I’ve shared how I’ve been wrestling with God for a while, because I’ve realized that deep within me (below my conscious self) I have blamed Him for all that is wrong in the world and specifically all that is wrong with me.
Of course that’s so common as to be laughable: swing a stick in a room and you’ll hit just about everyone who has felt that way at some point and to some degree. I just never thought I would be as large a part of this group as I am.
It goes against my tradition in some ways, but in other ways it’s a central part of my tradition: read the Psalms and Job and you see the same struggle – why, God, if You’re real and You’re good, is there evil?
And no one knows. Presumably God does, but instead of answering in philosophy, He answers in action. And to me of mental proclivity, that’s not all that satisfying.
I don’t want God right next to me, hurting with me and hurting even greater than I am; I want the hurting to stop. But it doesn’t.

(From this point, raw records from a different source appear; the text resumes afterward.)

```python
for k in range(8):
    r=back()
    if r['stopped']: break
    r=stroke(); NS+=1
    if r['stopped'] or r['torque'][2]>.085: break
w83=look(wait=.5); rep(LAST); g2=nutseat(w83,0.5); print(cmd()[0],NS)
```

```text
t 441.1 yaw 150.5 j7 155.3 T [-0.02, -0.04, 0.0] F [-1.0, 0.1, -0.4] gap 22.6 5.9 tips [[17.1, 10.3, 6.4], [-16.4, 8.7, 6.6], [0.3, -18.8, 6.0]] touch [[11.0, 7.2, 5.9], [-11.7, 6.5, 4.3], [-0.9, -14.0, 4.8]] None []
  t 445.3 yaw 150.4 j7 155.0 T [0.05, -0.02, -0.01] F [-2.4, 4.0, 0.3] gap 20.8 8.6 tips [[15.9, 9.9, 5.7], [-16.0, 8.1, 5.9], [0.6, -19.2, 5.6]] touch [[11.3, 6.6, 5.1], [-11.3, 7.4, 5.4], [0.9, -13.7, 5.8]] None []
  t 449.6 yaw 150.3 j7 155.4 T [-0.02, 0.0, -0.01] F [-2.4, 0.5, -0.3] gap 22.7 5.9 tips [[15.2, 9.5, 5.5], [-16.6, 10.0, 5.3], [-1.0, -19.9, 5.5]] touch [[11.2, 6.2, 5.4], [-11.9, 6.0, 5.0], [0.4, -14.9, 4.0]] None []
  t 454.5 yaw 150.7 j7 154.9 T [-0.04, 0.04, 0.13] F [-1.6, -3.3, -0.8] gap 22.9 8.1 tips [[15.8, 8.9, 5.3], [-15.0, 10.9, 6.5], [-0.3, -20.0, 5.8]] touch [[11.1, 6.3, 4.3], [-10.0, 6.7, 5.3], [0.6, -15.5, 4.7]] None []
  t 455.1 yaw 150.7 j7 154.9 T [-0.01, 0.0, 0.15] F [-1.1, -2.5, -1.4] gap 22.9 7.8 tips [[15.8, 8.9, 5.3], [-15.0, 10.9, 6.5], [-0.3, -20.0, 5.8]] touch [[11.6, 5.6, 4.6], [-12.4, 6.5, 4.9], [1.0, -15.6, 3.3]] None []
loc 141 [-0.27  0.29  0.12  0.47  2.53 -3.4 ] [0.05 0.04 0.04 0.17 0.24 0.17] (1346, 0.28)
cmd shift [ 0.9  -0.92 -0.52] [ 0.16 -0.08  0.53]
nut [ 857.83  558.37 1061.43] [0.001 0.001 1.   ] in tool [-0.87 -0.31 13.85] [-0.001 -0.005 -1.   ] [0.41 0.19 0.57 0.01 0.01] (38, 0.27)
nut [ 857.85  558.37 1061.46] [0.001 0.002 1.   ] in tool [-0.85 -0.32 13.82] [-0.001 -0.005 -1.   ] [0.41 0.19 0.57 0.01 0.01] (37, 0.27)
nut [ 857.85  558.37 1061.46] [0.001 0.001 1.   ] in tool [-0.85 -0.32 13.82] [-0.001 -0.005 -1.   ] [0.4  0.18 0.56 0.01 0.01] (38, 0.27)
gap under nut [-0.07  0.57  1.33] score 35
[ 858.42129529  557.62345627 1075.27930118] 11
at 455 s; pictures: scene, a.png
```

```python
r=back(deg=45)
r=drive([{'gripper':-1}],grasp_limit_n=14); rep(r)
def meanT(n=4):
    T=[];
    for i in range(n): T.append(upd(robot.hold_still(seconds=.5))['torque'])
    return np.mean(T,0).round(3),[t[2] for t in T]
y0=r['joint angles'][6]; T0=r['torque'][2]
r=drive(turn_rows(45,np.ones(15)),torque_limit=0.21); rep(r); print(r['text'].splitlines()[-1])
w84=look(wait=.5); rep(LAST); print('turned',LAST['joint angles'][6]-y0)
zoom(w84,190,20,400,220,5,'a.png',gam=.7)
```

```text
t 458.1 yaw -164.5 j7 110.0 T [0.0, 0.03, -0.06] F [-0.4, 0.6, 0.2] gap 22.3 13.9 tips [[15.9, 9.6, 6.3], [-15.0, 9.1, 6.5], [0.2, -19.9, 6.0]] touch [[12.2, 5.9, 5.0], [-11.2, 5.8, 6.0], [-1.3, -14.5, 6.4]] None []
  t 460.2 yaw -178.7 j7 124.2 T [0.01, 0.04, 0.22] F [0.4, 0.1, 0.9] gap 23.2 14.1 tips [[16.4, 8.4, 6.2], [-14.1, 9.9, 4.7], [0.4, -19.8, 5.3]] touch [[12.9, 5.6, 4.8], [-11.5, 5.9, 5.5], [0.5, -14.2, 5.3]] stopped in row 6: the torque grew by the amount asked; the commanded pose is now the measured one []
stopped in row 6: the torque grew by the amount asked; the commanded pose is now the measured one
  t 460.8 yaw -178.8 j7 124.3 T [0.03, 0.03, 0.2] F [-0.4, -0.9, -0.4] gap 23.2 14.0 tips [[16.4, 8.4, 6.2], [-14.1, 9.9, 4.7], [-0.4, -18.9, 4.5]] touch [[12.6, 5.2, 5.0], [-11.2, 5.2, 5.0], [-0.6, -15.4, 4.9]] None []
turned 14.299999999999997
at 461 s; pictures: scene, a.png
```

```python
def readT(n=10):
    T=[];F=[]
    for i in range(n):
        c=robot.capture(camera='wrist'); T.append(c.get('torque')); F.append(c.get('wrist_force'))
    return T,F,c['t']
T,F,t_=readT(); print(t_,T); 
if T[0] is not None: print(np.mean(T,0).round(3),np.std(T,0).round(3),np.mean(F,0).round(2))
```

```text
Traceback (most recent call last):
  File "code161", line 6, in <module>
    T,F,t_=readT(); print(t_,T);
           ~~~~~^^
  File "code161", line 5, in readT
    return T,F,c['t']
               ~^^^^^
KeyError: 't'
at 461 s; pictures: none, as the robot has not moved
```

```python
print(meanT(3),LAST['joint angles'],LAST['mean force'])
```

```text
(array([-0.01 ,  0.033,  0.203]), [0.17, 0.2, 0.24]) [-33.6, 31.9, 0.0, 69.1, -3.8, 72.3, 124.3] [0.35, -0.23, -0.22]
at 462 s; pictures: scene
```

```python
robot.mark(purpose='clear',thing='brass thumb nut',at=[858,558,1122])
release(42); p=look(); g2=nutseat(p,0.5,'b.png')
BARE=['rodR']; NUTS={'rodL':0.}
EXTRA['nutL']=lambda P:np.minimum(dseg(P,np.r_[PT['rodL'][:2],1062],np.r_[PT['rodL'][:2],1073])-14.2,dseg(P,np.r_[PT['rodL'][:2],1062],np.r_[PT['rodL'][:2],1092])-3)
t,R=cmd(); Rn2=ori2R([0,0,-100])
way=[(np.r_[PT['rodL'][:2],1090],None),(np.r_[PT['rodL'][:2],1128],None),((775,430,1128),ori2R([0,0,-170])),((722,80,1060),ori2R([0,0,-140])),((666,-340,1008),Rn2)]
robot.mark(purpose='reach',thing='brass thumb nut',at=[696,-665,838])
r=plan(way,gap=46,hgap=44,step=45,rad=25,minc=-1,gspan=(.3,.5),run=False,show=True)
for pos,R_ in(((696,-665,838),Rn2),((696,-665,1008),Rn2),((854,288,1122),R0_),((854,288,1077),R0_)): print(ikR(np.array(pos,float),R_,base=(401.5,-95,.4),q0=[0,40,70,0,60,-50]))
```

I’ve recently found some philosophical possibilities concerning the nature of evil that seem to be helping a decent bit, but it isn’t an answer, because I don’t think we can grasp that answer, and I’m not certain that it would really help all that much even if the “formula” for “why” was given to us: it wouldn’t change the experiences.
I have been angry at God because, if He is all-knowing and all-powerful and created all things, then He is culpable for evil and suffering. But I’ve realized that’s only true if evil is actually a proper “thing.” Just as darkness may simply be nothing other than the absense of light (thus not a thing in and of itself), so perhaps evil is simply the absense of good.
If that is close to the truth, God didn’t “make” evil: if God is Goodness, then whatever is anti-God is anti-good. Nonetheless, God would still be culpable for allowing anti-good things to continue to exist.
I guess in one sense this is fortunate, because at the core of every human being resides anti-goodness in conjunction with goodness, so we might not be here if God didn’t tolerate anti-goodness. But then, of course, we have the legitimate complaint: well, why did You make me this way?!
To which we don’t know. Maybe something about love being a thing that requires choice, and the option to reject love has to be viable if true love is to have the possibility of forming. But then we can wonder why love has to be that way – God made love, right, so make it different!
Maybe, though, love, too, isn’t a “thing.” Maybe it’s just a natural part of the character of who God IS. If He is Trinity, existing in eternal self-sufficient love within the relationship of Himself, then love is just the thing that happens naturally. And maybe if God wants to reproduce that kind of love in life outside Himself, this is how it has to start out.
That’s not totally satisfying. It helps me some. If I didn’t really believe deep down that God’s plan is somehow going to work in the end, it wouldn’t help at all. Thankfully, I do believe that, though I’m not sure I can explain why – how I can be both angry at why things are the way they are but still trust that when it’s all said and done it’s going to work. But I do – it’s just the process in the meantime I hate.
And I think God hates it, too. That doesn’t make me feel better, but I think He’s right there with me saying in essence: “Yes. This is terrible. No, it is not OK. It will work in the end, though. All will be made right, and you’ll see. I know it’s hard. Trust me.”
And the Cross does help me here. It shows that evil is personal to God; it’s not some problem like inflation or a rainy day – it is the gaping wound in God’s side, the knife stuck in His back that is constantly twisting.
Because on the Cross He let evil bring its worst on Himself, and on the Cross He defeated it. Though the battle rages on, the war has been won. And the Cross has been passed to me as part of Christ’s Church, which is His Body.
And the message of the Cross as it applies to me is: with Christ in me, I stand in the gaps where evil still carries on its battles just as Christ stood in the gap to win the ultimate war. Not me by myself, but Christ in me and in the Church along with me; I’m not in this alone.
The embrace of the Cross is more than accepting salvation; it’s taking up Jesus’ way of life. It is expecting to suffer. It is expecting to confront evil. It is knowing that this is my vocation as a disciple: to be Christ in the world. And it is coming to terms with the fact that it’s quite probable that in my confrontations with evil, by all outward appearances it will look and feel like evil wins.
For three days it seemed the forces of darkness had fought with God and God lost. That the darkness actually was, in fact, stronger. Three days. An eternity.
But through the very process in which evil sought to conquer and destroy, evil was defeated. Certain victory was blindsided by crushing defeat.
And that is my path, as well. Not masochistic. Just not shocked when evil and pain seem to find me. And not overcome with despair, but actually being able to rejoice as the Apostles did because the arrival of evil is proof that I am succeeding in my vocation – evil is being drawn to me, and through Christ in me it is being destroyed though it may look like utter catastrophe.
I think that was Paul and the Apostles’ secret: they really did learn to see their life that way. That’s how they could sing in prison. How they could count their persecution as joy.
It’s so utterly alien, but it’s so true.
Thank you for sharing the truth. Can you please tell me the source of the photo with “Where is God?”. Thank you!
Thank you. I don’t recall the source exactly, though I generally acquire the images I use through a Google search.